Indonesia has one of Asia’s biggest untapped e-commerce markets which is only recently drawing major investors in search of the next Alibaba Group Holding Ltd. Japan’s SoftBank Corp late last year led a $100 million investment in Indonesian online marketplace Tokopedia.

Lippo owns the infrastructure that makes e-commerce possible, such as fiber optic cables, satellites, data centers and fourth-generation mobile network base stations, and will be focusing on “what goes through those pipes”, Riady said.

“It’s all about the flow of money, data and merchandise,” Riady said. “We are beginning with MatahariMall.com which addresses the flow of merchandise, but we are also looking at the flow of money and data.”

Lippo will make a “significant” investment in a payment service similar to U.S. offering PayPal but with localized features, while data services could include chat and news functions, Riady said. The conglomerate is also open to partnerships to quicken its e-commerce push, he said.

Investors have been pouring money into firms that they hope could be the next e-commerce giant or social networking site like Facebook Inc, spurring concern of lofty valuations.

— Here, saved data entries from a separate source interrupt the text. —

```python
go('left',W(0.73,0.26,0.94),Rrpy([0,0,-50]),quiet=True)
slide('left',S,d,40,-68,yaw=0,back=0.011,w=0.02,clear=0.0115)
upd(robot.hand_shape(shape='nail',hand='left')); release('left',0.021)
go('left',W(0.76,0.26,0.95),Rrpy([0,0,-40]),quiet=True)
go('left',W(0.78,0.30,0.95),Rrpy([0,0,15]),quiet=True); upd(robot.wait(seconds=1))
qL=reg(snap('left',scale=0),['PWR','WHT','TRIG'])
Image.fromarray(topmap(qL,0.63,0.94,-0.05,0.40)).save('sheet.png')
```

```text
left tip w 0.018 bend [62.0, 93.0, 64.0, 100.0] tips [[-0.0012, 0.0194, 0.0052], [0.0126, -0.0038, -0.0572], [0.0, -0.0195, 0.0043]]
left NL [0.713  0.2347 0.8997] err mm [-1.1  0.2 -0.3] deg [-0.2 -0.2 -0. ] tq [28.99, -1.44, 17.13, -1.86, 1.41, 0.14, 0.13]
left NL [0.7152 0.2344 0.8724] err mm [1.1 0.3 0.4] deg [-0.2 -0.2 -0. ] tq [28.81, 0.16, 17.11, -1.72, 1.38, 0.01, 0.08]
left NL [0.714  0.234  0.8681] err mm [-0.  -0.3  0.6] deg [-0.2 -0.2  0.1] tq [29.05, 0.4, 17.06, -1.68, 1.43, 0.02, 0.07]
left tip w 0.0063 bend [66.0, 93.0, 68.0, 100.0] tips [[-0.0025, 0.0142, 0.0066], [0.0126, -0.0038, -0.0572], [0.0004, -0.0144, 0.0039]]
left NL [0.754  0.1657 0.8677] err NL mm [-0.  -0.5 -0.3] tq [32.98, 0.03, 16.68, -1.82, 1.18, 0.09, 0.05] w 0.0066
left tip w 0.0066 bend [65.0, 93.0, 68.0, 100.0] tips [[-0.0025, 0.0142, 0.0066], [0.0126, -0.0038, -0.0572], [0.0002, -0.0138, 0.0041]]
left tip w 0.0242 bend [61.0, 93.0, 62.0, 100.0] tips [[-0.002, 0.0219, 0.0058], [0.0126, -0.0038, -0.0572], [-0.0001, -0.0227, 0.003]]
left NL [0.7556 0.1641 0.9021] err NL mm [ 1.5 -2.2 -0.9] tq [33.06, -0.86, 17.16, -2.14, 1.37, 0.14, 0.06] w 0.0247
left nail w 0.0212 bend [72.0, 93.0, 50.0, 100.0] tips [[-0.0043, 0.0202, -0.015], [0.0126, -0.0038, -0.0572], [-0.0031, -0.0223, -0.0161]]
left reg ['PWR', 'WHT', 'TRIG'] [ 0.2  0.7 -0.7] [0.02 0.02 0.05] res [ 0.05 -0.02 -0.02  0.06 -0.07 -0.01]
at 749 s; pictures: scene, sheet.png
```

In January, SoftBank, Alibaba and others invested about $600 million in Chinese taxi app operator Travice. SoftBank also put $627 million into Indian online marketplace Snapdeal last year.

Riady said some investment in the sector reflects “pockets of euphoria” rather than a technology bubble.

“Today, it’s not just about how many eyeballs you have, which was the case in the 2000 dotcom era” when many technology firms went bankrupt, Riady said. “Today, companies have real revenue and there is underlying economic activity.”

“Whether that justifies the high valuations, I don’t know. But at least you know there is really underlying stuff, it’s not all just fluff.”

Lippo Group, founded by Riady’s grandfather, includes PT Matahari Department Store Tbk, PT Siloam International Hospitals Tbk, PT First Media Tbk and property developer PT Lippo Karawaci Tbk.

The group is planning an initial public offering this year for its satellite television company, through which it could raise “a lot more” than $100 million, Riady said.